Partout où j’allais, des fanatiques me rappelaient que Jésus m’observait, que ceux qui ne vont pas à l’église sont condamnés à brûler en enfer, que les Dix Commandements sont bien réels et à prendre très au sérieux. Parallèlement, nous sommes cernés de sex-shops, de clubs de striptease et de pornographie.

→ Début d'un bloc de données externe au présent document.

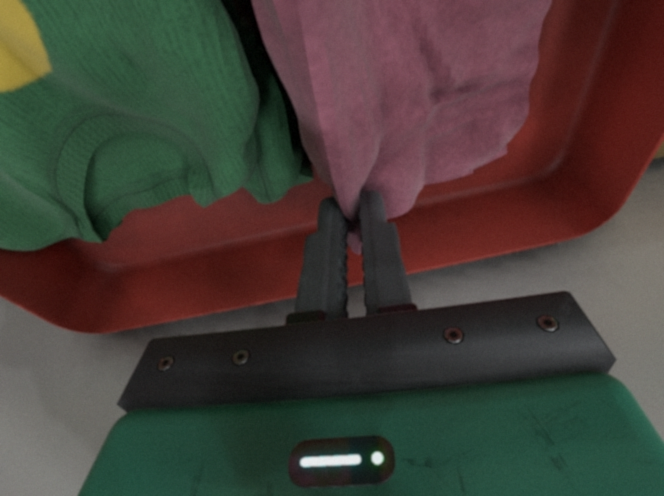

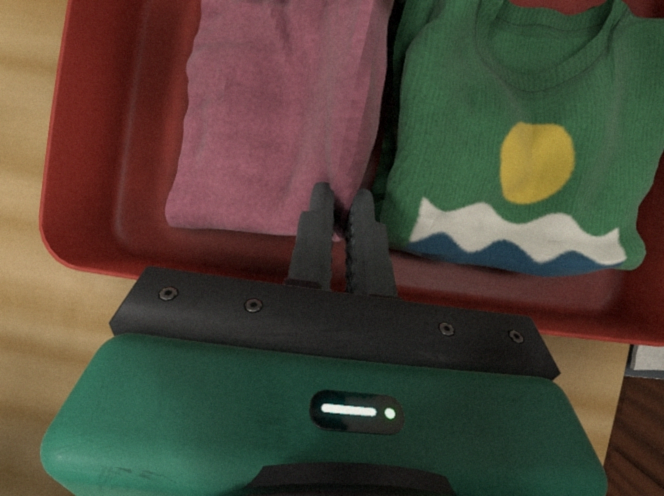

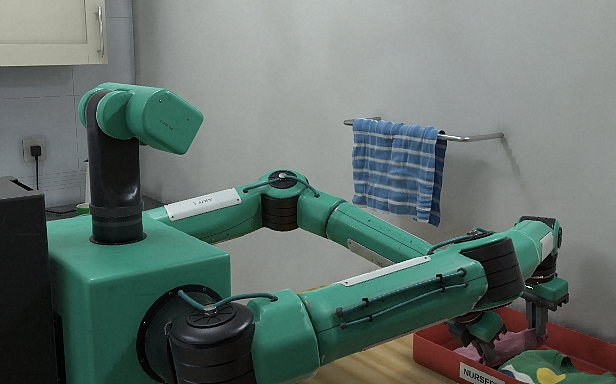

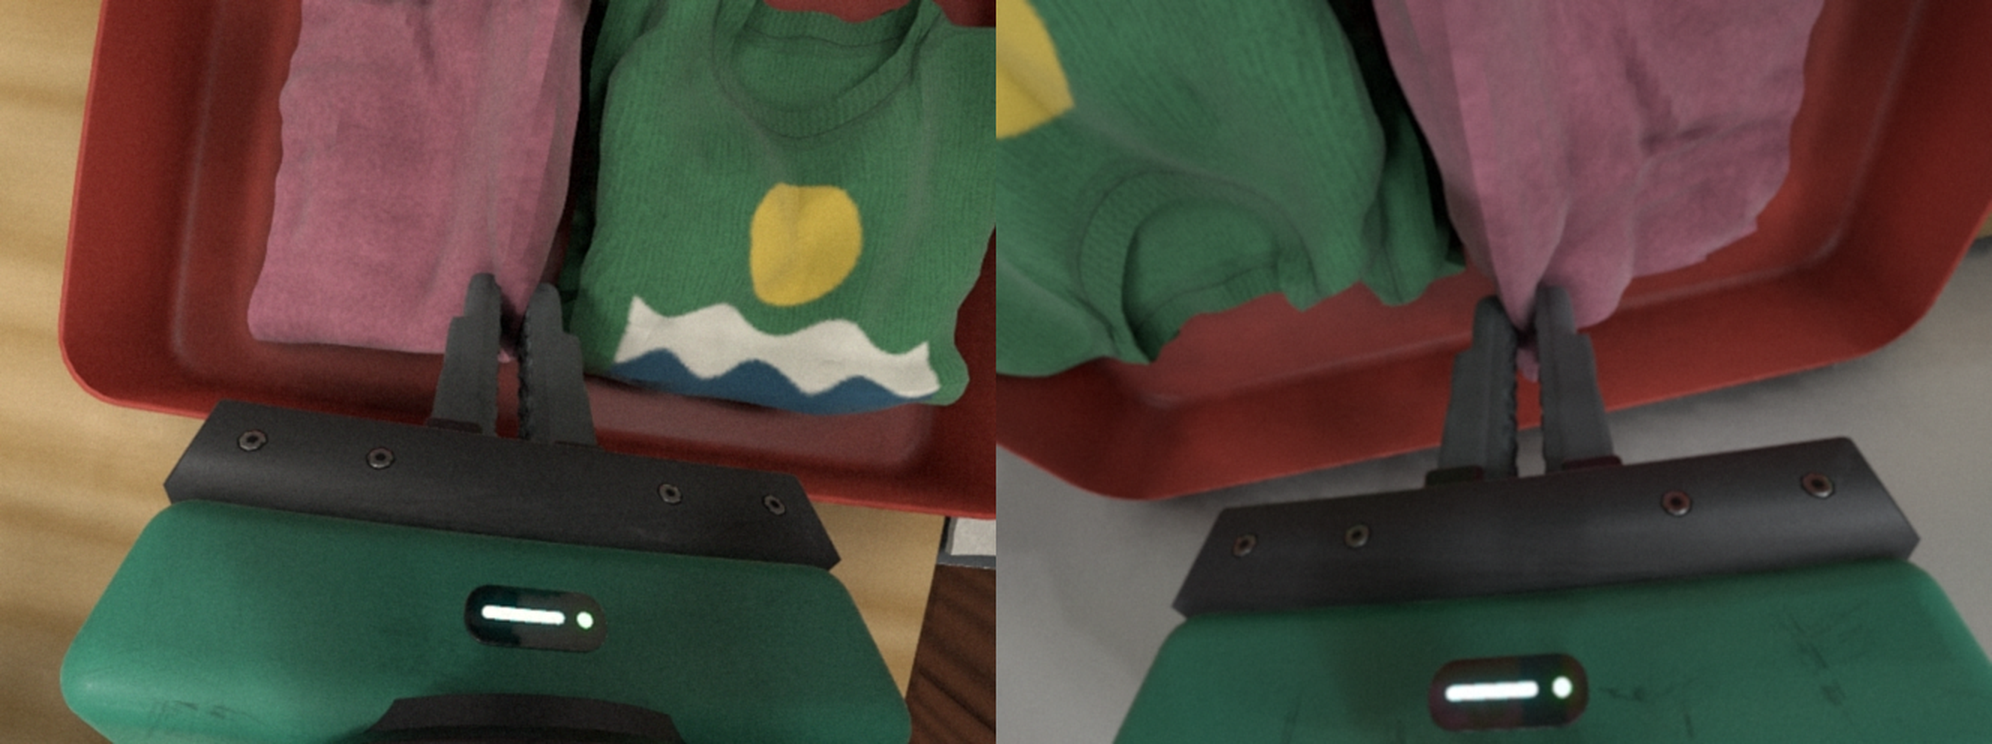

Cette semaine, direction galerie Perrotin – 76 rue de Turenne, Paris 3ème – pour contempler les oeuvres atypiques du légendaire photographe Terry Richardson, dont le terrain de jeu ne se limite pas à Hugo Boss et Gucci. Légendaire puisque polémique (de par son joli surnom de “prédateur sexuel”) blacklisté et volontiers explicite dans ses démarches esthétiques, l’artiste moderne, suite à ses illustrations du star system (Kate Moss, Lindsay Lohan, Amy Winehouse, Miley Cyrus, Rihanna, Miranda Kerr), délivre avec cette énième virée folklorique des témoignages picturaux pour le moins désabusés sur l’industrie du sexe, et plus largement sur la mythologie contemporaine. Pas de moralisme pesant cependant chez Terry, seulement la purgation par l’humour noir, cette précieuse denrée.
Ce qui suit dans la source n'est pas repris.